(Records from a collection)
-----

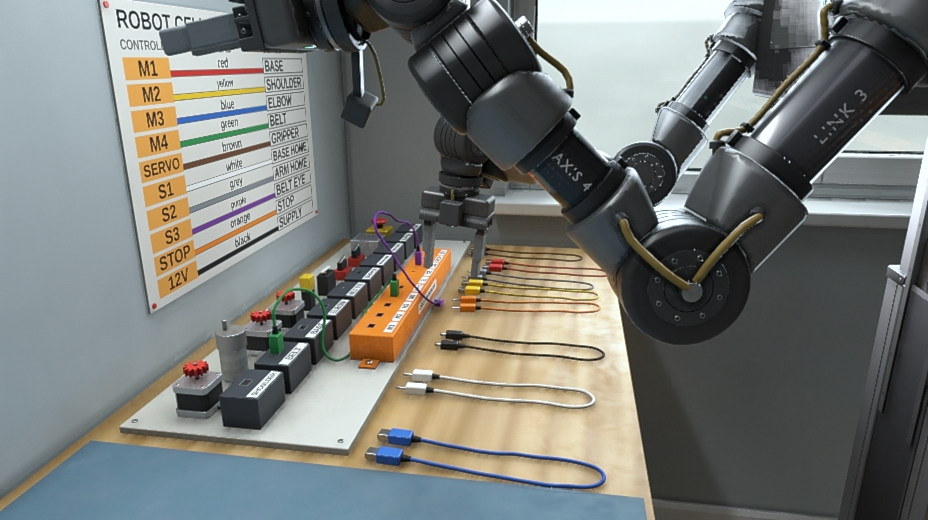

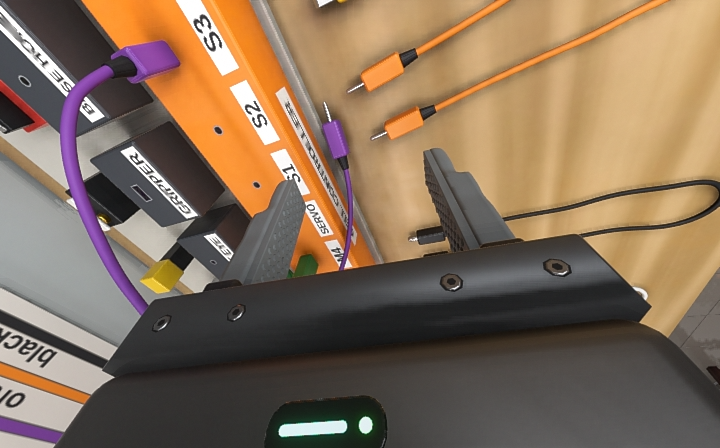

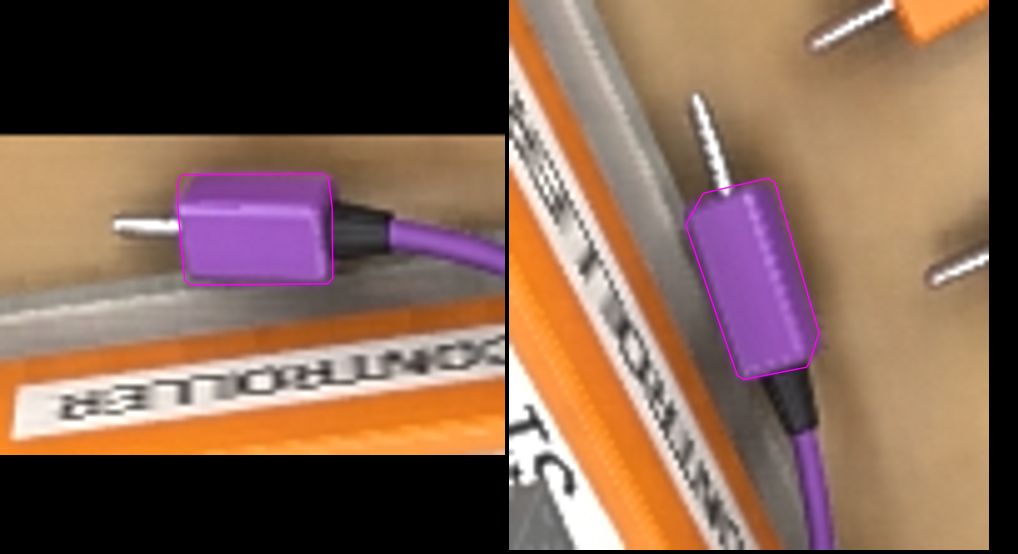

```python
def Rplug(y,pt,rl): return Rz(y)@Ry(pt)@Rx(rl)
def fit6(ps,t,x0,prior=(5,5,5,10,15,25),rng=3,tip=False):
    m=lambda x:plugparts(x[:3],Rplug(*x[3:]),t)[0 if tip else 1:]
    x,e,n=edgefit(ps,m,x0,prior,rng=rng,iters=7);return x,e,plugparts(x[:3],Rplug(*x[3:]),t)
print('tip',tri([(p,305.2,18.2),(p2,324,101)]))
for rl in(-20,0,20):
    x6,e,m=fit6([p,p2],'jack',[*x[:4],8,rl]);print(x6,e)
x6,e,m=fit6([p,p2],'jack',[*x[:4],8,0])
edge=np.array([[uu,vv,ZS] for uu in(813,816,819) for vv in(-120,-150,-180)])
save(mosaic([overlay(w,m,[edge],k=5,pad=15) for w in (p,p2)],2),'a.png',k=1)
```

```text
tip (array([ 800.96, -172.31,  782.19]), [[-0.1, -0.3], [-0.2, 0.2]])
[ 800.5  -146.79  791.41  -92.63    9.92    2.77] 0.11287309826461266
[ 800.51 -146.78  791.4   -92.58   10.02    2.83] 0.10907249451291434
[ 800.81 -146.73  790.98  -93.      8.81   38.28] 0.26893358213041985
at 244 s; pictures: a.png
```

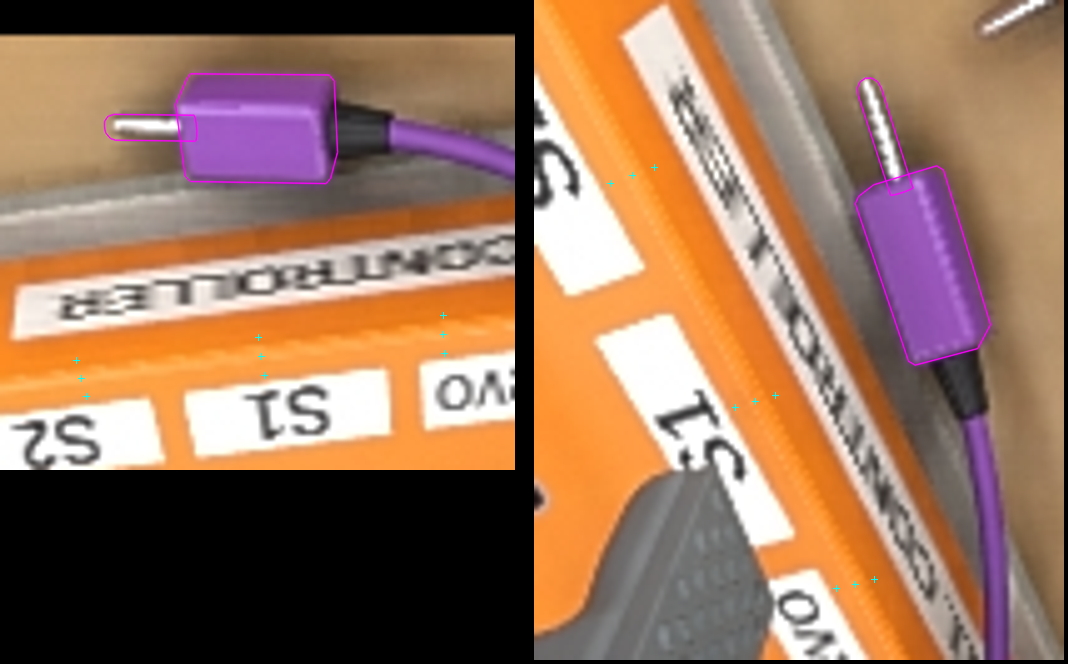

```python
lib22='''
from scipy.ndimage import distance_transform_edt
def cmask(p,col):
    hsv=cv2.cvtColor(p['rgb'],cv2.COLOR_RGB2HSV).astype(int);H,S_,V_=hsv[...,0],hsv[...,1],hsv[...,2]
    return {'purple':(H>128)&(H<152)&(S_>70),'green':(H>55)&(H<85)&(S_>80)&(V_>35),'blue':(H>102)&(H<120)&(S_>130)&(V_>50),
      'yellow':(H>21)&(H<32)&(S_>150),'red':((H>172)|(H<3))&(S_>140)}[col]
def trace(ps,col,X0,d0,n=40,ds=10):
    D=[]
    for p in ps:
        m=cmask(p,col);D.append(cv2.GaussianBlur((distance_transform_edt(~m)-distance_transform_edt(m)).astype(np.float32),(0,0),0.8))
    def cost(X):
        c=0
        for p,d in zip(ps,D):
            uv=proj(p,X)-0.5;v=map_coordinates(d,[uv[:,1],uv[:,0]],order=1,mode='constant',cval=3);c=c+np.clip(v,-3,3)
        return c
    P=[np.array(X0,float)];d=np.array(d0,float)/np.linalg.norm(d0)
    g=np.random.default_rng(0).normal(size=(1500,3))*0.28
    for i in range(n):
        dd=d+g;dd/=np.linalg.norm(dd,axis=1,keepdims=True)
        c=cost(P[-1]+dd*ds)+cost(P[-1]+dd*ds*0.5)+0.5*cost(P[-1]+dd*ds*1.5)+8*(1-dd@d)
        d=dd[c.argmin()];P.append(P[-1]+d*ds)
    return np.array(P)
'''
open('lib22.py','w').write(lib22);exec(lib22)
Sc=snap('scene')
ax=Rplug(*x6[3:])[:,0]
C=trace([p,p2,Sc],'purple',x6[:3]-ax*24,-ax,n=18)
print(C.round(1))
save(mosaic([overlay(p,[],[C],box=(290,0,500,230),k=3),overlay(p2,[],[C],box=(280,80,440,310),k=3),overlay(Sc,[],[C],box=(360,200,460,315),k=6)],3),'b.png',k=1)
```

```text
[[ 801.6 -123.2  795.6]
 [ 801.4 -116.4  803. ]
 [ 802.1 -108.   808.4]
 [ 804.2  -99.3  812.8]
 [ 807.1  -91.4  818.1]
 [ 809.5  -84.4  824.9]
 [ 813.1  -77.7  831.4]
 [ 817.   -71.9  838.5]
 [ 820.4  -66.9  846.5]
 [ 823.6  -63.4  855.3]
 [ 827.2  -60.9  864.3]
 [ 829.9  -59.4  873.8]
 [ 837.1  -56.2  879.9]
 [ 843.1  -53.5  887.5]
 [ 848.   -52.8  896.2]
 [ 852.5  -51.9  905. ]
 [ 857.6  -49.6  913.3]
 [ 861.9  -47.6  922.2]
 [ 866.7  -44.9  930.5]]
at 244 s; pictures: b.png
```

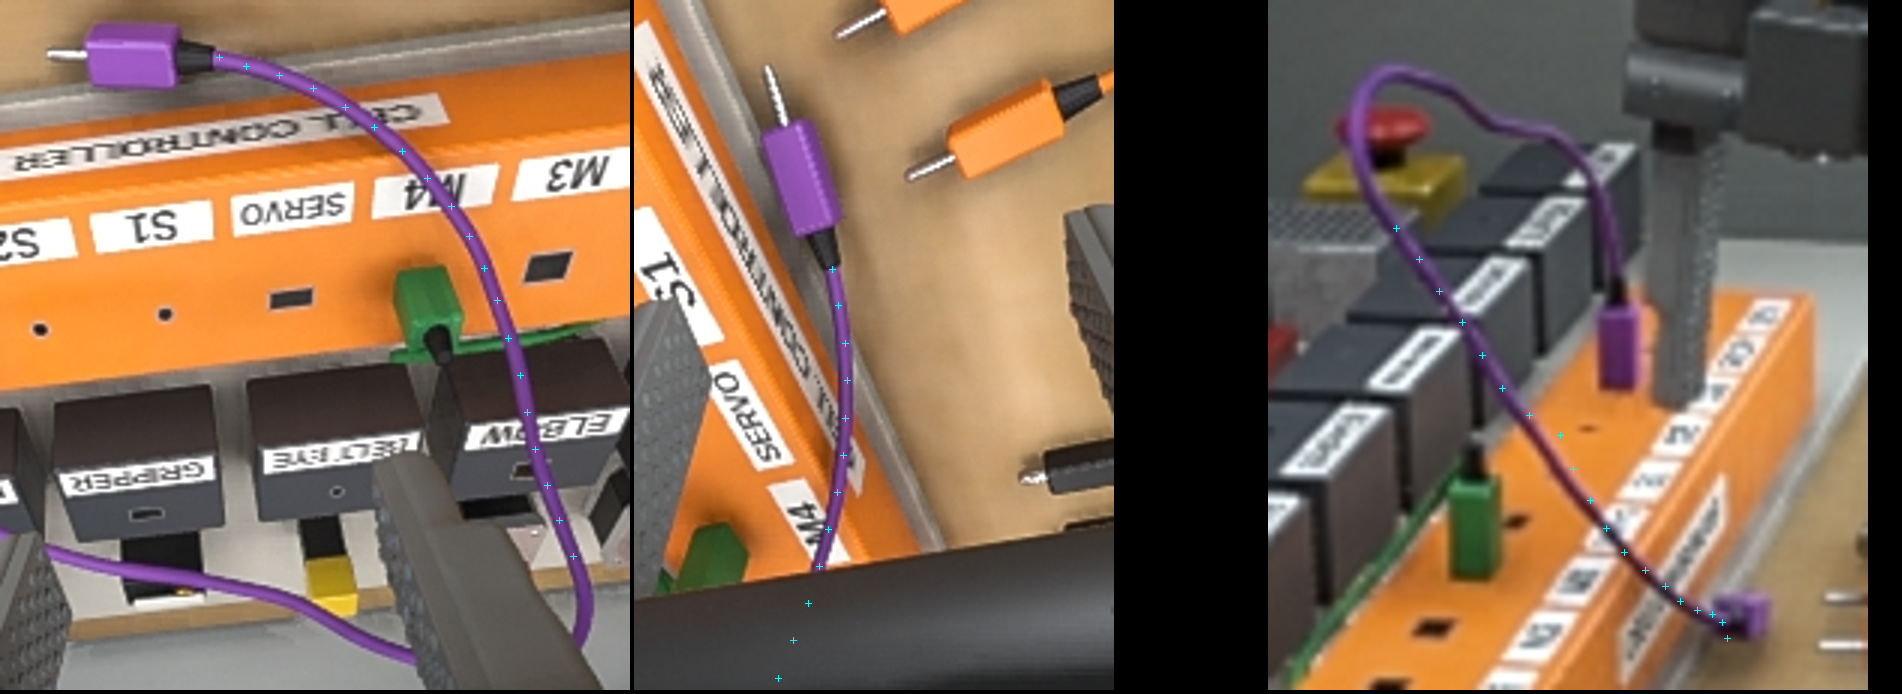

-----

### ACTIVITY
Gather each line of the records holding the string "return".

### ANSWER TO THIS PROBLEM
def Rplug(y,pt,rl): return Rz(y)@Ry(pt)@Rx(rl)
    x,e,n=edgefit(ps,m,x0,prior,rng=rng,iters=7);return x,e,plugparts(x[:3],Rplug(*x[3:]),t)
    return {'purple':(H>128)&(H<152)&(S_>70),'green':(H>55)&(H<85)&(S_>80)&(V_>35),'blue':(H>102)&(H<120)&(S_>130)&(V_>50),
        return c
    return np.array(P)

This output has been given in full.